We’ve seen versions of this before. In 2016, there were allegations that Facebook’s “Trending Topics” feature was biased against conservatives—because its human editors were filtering out dubious stories, clickbait, and spam. Nonetheless, leadership’s fear of appearing biased ended with the human curators fired and the algorithm left to chase engagement, resulting in a trending feed full of conspiracy sludge.
But Wikipedia is harder to kneecap from the inside; there is no editorial team to fire. So the strategy has shifted. Don’t just harangue the referees—build a parallel league with your own rulebook, your own scorekeepers, and your own definition of what counts as a fact.
Which is where the new “alternatives” come in.

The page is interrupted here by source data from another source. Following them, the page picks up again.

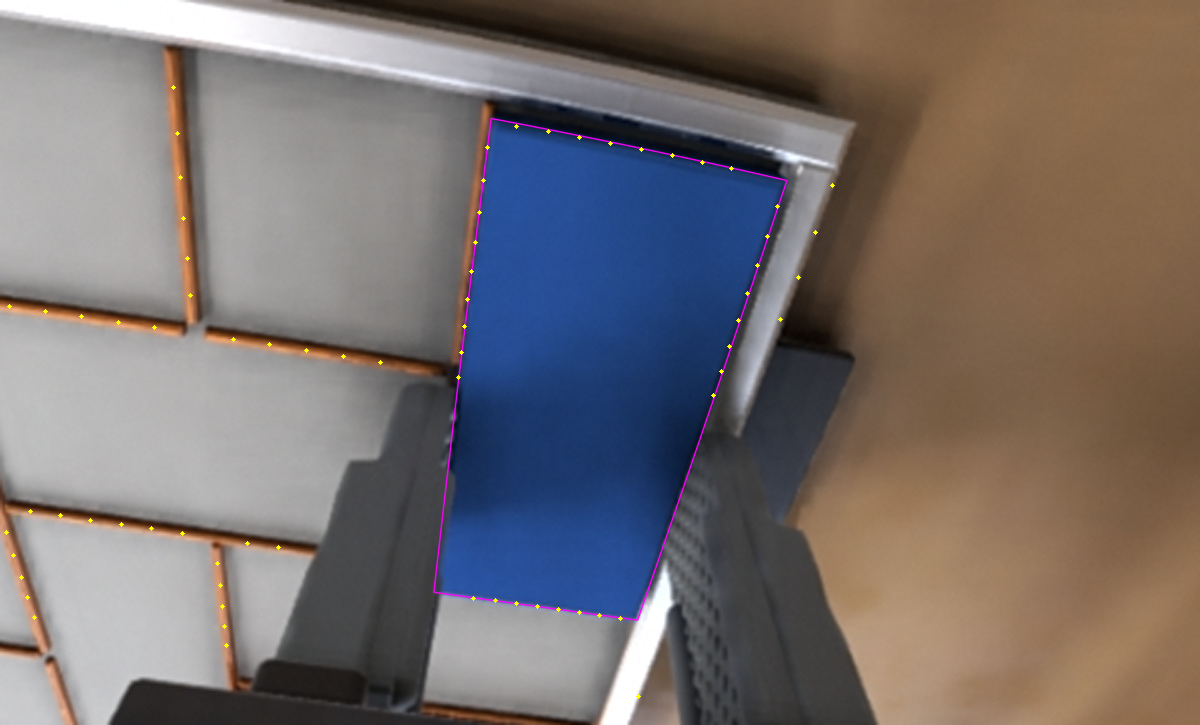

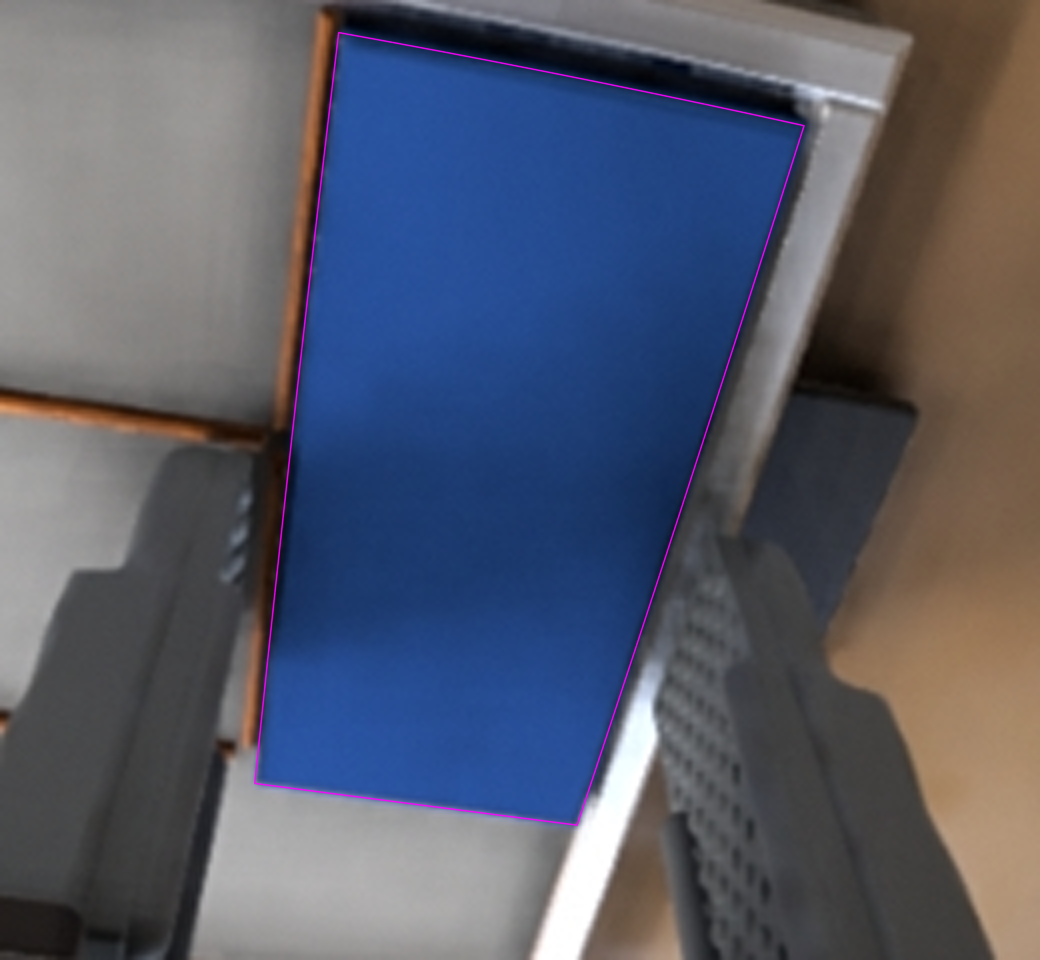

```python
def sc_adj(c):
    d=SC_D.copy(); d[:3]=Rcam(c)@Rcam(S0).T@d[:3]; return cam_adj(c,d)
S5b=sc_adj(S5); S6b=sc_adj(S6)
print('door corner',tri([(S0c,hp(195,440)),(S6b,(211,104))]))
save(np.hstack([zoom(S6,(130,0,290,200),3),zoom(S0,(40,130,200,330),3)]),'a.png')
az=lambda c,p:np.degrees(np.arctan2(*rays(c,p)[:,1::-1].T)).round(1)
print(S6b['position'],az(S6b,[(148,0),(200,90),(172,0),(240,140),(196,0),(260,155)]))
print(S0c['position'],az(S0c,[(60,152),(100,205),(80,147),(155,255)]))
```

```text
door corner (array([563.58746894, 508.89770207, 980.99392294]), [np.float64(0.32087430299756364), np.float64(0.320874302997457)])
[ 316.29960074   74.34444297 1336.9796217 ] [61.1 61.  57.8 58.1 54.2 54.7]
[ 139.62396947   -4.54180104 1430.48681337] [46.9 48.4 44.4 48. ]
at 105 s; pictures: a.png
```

Grokipedia and the AI Oracle
Enter Grokipedia: Elon Musk’s AI-generated alternative. It launched last month with 855,279 articles, no human editors, no Talk pages, and no meaningful way to correct errors—just a suggestion box that lets you send a note to the chatbot.
Musk purportedly created Grokipedia to “purge out the propaganda” from the site he alleges has been captured by the wokes; I wrote about his war for reality in an Atlantic article last week.

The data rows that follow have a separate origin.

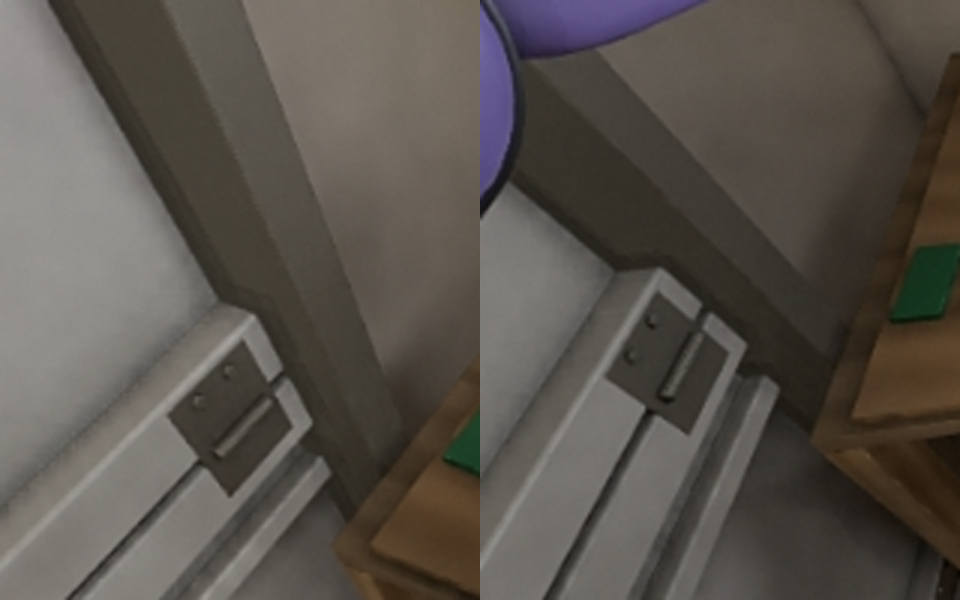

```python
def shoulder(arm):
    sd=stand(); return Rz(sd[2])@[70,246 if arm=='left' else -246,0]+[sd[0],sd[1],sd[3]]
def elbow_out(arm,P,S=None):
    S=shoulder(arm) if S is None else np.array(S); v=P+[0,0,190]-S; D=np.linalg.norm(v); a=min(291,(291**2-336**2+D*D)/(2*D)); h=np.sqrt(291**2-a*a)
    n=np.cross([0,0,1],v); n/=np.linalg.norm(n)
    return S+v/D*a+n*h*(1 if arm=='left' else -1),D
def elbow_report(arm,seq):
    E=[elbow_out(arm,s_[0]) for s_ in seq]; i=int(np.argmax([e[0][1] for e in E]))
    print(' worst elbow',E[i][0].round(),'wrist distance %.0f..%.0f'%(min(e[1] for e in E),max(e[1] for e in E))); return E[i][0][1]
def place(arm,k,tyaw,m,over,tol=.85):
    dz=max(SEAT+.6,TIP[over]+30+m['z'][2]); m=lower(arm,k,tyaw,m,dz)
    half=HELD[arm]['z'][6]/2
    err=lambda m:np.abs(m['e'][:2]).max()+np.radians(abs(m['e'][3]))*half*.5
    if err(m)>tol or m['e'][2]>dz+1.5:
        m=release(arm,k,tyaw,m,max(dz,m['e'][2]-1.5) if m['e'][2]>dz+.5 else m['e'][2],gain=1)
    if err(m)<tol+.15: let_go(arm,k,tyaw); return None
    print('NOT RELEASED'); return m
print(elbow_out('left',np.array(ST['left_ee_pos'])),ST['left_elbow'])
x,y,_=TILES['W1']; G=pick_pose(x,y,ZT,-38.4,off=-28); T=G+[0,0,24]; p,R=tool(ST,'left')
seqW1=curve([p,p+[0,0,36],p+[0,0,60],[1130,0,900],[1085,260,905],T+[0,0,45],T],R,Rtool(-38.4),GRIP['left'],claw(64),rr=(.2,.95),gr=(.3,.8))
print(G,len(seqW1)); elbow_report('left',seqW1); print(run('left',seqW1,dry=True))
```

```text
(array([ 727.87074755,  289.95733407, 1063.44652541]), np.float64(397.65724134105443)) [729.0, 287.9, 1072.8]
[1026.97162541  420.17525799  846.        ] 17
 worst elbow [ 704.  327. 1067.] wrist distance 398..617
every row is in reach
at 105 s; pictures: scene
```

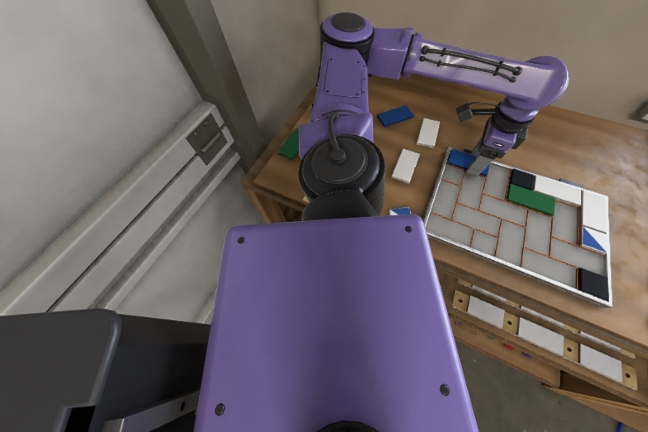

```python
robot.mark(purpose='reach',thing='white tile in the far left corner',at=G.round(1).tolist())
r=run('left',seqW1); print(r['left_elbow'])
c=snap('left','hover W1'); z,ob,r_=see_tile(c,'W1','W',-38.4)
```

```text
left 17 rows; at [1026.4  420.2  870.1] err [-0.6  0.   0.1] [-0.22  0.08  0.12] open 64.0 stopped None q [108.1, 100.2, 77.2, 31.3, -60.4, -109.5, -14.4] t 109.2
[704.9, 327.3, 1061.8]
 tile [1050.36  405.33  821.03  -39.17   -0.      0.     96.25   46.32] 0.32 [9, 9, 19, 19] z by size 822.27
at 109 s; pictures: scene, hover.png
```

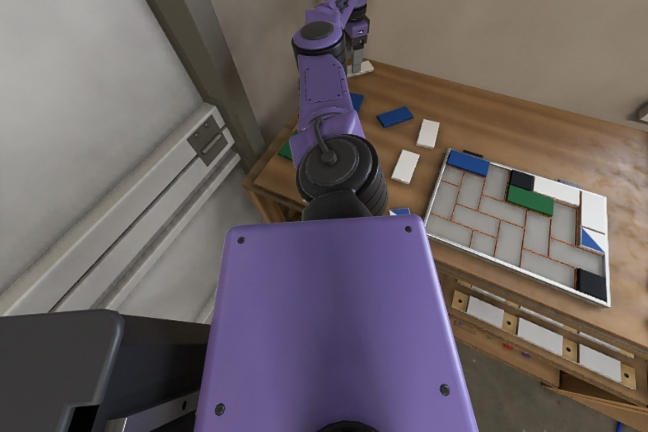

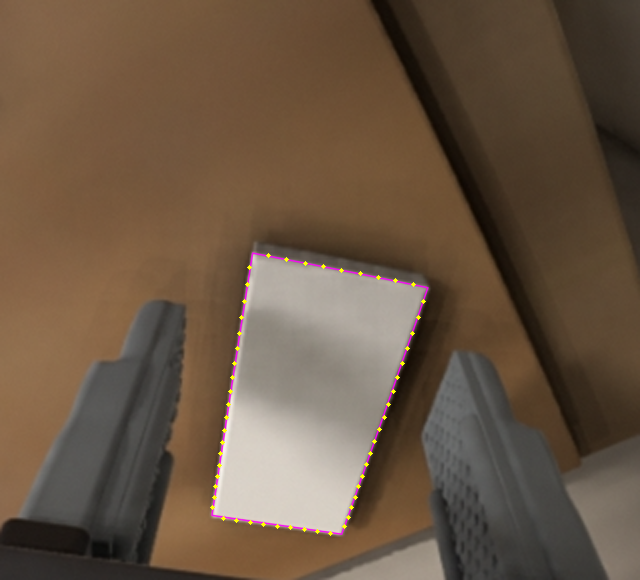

Musk and others have taken to calling it “Wokipedia.” [Larry] Sanger, who has become an outspoken critic, argues that Wikipedia has adopted what he calls a “GASP” worldview—globalist, academic, secular, progressive. To fix this, he proposed reforms such as promoting accountability by de-anonymizing arbitrators and others with power over the Wikipedia community and abolishing the consensus model to allow parallel articles with declared viewpoints—separate “pro-life” and “pro-choice” entries for an abortion-related topic, perhaps. Arguing that partisan bias is what distinguishes the community’s acceptance of CNN and The Washington Post from its avoidance of right-wing outlets such as The Federalist and The Epoch Times, Sanger has also called on Wikipedia to eliminate what he calls “source blacklists,” and other conservatives have eagerly taken up that call.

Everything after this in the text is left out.